The Accountant's Determination shall be binding on the Investors and the
Transferring Stockholder and shall not be subject to dispute or review. For a
period of fifteen (15) days following delivery of the Accountant's
Determination, the Investors may exercise their Right of Last Refusal by
payment in cash or cash equivalents of the fair market value so determined.
The Transferring Stockholder shall notify the Investors promptly following
any lapse of the Right of Last Refusal without acceptance thereof or any
rejection of the Right of Last Refusal.

         Upon the expiration of thirty (30) days following later to occur of
(i) receipt of the Offer Notice by all Investors and (ii) delivery of the
Accountant's Determination to the Transferring Stockholder and to TA
Associates, as representation of the Investors, the number of Shares to be
purchased by each Investor and transferee shall be determined as follows: (x)
there shall first be allocated to each Investor and transferee electing to
purchase a number of Shares equal to the lesser of (A) the number of Shares
as to which such Investor accepted the Transaction Offer or (B) such
Investor's Pro Rata Fraction, and (y) the balance, if any, not allocated
under clause (x) above, shall be allocated to those Investors and transferees
who accepted the Transaction Offer as to a number of Shares which exceeded
their respective Pro Rata Fractions, in each case on a pro rata basis in
proportion to the amount of such excess. The closing for any purchase of
Shares by the Investors and their transferees hereunder shall take place
within thirty (30) days after the later to occur of (i) the first thirty (30)
day period following the Investors' receipt of the Offer Notice-and (ii)
delivery of the Accountant's Determination to the Transferring Stockholder
and to TA Associates, as representation of the Investors at the place and on
the date specified by two-thirds-in-interest of the Investors.

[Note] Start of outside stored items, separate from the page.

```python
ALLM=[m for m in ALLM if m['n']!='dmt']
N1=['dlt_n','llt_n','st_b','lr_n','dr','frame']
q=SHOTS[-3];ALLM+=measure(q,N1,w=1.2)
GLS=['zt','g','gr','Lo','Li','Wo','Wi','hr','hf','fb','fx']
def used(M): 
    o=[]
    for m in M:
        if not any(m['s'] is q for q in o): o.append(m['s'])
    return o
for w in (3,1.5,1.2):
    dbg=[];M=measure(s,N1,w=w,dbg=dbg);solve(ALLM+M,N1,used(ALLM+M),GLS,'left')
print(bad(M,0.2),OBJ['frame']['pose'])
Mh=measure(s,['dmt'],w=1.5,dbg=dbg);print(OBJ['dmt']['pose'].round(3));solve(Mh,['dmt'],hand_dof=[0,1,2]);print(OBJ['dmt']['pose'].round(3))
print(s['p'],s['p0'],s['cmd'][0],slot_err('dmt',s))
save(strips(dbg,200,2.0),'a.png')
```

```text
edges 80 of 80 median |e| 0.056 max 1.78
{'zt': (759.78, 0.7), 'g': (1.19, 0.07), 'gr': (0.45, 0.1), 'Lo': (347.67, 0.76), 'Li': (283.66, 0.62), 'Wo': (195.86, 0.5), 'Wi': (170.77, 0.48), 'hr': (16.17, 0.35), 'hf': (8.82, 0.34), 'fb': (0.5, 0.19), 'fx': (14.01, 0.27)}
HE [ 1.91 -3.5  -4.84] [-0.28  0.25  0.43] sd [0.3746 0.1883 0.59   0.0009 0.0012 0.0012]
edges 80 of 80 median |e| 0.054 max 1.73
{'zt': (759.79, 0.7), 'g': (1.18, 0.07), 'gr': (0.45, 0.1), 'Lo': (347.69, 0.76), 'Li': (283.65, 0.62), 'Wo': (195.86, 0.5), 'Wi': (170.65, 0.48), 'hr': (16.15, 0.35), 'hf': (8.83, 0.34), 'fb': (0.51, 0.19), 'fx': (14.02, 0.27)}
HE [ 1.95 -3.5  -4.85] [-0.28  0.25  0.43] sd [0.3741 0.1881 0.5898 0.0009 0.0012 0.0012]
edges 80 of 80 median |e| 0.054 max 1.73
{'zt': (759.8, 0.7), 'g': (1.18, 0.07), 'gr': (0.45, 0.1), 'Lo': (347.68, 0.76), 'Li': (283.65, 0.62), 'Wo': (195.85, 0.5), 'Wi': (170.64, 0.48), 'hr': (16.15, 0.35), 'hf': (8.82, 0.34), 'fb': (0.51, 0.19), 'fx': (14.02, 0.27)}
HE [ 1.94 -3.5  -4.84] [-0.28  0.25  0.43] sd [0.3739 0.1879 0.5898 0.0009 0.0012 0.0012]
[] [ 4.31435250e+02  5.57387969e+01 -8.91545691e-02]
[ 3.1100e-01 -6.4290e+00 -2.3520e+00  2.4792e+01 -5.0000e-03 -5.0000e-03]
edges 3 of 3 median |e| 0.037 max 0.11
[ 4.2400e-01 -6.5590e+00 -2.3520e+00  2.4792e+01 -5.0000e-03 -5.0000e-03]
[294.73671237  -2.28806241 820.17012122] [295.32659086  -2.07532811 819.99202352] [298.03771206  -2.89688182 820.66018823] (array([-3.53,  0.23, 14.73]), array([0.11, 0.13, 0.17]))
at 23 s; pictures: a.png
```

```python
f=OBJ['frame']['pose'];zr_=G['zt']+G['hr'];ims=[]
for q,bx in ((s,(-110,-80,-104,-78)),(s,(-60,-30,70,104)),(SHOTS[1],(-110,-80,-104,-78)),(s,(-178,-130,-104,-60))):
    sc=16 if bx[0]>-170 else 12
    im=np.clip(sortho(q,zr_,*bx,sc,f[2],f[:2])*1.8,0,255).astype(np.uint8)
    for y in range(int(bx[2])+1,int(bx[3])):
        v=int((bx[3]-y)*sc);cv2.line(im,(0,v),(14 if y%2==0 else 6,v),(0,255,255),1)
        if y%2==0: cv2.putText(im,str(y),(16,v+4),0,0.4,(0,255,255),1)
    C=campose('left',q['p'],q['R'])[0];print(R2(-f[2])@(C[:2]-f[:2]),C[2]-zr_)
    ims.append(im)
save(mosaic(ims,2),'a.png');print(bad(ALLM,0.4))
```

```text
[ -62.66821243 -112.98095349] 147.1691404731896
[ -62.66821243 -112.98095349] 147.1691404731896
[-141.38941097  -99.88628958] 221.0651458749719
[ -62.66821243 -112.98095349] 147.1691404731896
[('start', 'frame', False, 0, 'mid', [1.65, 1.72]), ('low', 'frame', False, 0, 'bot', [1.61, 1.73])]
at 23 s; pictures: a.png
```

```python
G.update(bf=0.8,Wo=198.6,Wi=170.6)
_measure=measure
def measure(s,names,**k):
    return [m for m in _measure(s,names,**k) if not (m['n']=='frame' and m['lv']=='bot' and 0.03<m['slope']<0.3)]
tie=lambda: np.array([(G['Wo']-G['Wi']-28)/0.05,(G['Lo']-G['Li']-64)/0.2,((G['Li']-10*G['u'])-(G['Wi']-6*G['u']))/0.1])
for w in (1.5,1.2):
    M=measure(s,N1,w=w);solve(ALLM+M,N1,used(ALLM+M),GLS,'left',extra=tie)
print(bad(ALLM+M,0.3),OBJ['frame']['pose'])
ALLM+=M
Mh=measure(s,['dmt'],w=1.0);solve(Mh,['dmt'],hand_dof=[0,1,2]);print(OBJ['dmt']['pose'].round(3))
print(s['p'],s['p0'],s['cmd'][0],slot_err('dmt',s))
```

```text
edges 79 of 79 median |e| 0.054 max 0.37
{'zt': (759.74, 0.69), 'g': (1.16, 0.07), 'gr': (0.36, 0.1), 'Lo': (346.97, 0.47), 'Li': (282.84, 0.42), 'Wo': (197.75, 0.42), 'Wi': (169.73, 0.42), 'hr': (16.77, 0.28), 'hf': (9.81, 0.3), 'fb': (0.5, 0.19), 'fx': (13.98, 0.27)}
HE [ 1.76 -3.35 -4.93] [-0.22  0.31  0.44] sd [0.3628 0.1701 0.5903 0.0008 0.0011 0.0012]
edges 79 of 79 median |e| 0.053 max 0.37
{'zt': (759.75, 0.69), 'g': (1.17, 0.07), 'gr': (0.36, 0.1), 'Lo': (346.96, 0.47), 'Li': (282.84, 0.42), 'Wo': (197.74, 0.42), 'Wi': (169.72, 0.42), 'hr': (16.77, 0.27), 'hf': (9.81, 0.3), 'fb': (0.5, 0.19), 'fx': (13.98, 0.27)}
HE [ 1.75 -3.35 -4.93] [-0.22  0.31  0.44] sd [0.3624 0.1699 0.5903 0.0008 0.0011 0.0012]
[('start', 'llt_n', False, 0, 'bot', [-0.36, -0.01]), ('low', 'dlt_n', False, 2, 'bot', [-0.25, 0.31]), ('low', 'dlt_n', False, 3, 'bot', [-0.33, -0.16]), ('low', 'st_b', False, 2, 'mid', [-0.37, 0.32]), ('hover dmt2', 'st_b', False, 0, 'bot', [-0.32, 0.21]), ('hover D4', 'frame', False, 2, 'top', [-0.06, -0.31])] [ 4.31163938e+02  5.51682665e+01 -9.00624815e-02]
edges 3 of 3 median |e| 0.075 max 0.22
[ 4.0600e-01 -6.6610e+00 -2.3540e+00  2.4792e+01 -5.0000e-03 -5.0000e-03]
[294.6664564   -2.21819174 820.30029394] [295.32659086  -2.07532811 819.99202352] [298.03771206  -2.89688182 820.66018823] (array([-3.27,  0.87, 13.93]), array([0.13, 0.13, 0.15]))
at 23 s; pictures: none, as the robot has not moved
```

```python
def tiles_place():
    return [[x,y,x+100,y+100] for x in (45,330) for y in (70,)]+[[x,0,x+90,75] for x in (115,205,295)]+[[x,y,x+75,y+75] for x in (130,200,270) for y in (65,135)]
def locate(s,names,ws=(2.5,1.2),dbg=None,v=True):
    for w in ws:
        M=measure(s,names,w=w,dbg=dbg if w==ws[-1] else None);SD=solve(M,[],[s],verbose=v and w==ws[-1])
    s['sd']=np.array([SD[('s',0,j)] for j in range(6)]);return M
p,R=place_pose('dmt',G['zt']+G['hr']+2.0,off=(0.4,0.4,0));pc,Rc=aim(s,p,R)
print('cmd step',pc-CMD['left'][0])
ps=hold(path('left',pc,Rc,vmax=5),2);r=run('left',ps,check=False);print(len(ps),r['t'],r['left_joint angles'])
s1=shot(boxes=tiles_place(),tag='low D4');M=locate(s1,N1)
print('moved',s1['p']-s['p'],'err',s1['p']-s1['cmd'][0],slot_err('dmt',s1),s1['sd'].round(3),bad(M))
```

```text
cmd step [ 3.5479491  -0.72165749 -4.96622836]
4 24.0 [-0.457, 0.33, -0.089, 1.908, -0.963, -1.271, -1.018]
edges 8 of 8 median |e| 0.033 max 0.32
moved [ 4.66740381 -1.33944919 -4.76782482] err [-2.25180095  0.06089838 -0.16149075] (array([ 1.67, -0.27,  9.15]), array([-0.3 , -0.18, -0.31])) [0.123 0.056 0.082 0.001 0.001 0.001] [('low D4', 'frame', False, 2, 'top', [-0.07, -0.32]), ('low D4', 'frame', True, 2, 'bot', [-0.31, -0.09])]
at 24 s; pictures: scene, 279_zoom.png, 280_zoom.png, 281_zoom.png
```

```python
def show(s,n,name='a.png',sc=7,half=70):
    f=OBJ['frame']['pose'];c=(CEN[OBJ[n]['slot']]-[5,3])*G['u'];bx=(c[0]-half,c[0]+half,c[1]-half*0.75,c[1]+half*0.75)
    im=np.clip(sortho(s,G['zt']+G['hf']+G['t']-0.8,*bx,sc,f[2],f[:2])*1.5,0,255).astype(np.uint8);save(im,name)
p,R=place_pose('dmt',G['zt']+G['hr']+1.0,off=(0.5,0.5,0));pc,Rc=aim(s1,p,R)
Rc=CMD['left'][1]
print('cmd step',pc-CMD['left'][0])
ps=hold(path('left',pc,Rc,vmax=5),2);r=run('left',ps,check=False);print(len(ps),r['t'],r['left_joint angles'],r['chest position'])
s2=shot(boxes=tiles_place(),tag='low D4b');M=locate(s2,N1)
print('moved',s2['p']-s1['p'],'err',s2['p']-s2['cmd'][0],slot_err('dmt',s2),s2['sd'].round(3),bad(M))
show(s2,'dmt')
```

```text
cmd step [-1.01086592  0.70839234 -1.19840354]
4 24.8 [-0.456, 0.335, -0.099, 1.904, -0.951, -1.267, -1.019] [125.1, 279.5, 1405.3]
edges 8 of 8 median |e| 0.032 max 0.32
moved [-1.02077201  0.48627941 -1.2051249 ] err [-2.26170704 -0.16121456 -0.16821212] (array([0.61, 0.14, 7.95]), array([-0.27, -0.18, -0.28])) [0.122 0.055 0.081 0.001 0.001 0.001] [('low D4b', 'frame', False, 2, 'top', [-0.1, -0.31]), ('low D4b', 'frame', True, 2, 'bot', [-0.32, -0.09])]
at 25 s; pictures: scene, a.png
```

                  (c)    In the event that the Investors do not elect to
exercise the Right of Last Refusal with respect to all of the Shares proposed
to be sold, the Investors shall not be entitled to purchase any such Shares
and the Transferring Stockholder may sell all such Shares proposed to be sold
to the Offeror on the terms and conditions set forth in the Offer Notice. If
the Transferring Stockholder's transfer to an Offeror is not consummated in
accordance with the terms of the Transaction Offer on or before the day which
is ninety (90) days after the expiration of the Right of Last Refusal, the
Transaction Offer shall be deemed to lapse, and any Transfers of Shares
pursuant to such Transaction Offer shall be deemed to be in violation of the
provisions of this Agreement unless the Investors are once again afforded the
Right of Last Refusal provided for herein with respect to such Transaction
Offer.

         SECTION 3.3     DRAG-ALONG OBLIGATIONS.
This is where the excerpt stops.